The hype surrounding new cancer drugs is not always completely deliberate. “There are many reasons why people interpret data in a more optimistic light than is justified, and I’m not just talking about people who have a clear interest here. We all have a certain tendency to optimism,” Cherny said. “In most cases, it’s motivated by goodwill and the need to offer encouragement, but there’s a marketing aspect here too, and some people exploit this optimism for sales purposes.”
It’s very easy to be persuaded when doctors say they’ve seen “miracle” results. “When you participate in a clinical trial and the results are positive, you want to believe that you’re changing the world,” Cherny said. “It’s important to always put things in the right proportion and to continue monitoring the findings and the latest data. I think our model will help with that.”
Last week, ASCO announced that it is also adopting a new model that will enable oncologists to compare drug treatments for four common types of cancer based on survival rates, side effects and cost.
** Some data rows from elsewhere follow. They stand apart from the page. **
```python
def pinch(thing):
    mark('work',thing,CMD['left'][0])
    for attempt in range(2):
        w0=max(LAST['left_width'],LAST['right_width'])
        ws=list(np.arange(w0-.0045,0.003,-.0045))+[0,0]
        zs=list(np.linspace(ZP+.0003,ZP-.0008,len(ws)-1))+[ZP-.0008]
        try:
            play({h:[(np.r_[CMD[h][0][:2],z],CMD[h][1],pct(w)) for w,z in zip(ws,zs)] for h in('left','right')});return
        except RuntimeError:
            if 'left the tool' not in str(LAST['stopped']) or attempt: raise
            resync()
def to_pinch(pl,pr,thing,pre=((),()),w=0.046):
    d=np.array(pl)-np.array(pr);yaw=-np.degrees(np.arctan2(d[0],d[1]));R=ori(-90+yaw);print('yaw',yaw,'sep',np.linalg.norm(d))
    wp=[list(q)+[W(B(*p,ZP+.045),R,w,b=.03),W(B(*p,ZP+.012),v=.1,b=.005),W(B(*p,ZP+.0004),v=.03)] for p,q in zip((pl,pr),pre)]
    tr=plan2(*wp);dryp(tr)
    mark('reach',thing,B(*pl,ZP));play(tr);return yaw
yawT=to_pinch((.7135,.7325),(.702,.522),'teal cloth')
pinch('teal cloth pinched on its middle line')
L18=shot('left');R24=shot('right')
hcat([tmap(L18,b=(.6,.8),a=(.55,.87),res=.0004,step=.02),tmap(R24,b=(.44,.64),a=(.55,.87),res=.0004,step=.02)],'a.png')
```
Novartis, which manufactures Afinitor, responded that the drug in conjunction with hormonal therapy extends patients’ life expectancy to nearly three times what it was previously. With the treatment, their average survival time was 31 months, and the chance of the disease progressing was cut by 62 percent, it said.
Cherny blasted Novartis’ response, noting, “The addition of Afinitor did increase the time until the cancer started to progress by three times what it was previously. But (and importantly) this did not result in any improvement in the quality of life of patients taking the medication, nor did it statistically improve the amount of time they lived overall, which was [still] about 31 months.”
Roche, which makes Tarceva, did not respond to a request for comment.
Prof. Jonathan Halevy, director of Shaare Zedek and chairman of the health basket committee, said, “The committee’s discussions are based upon the very latest research. All our questions begin with the subject of the drug’s effectiveness. During the clinical stages of the discussions, there is no discussion of the financial aspect.
“I have great admiration for the new model, but it’s brand new,” he added. “It passes the test of logic, but it will also have to pass the test of reality. If it eventually becomes the ‘gold standard,’ we’ll definitely have to take it into account.”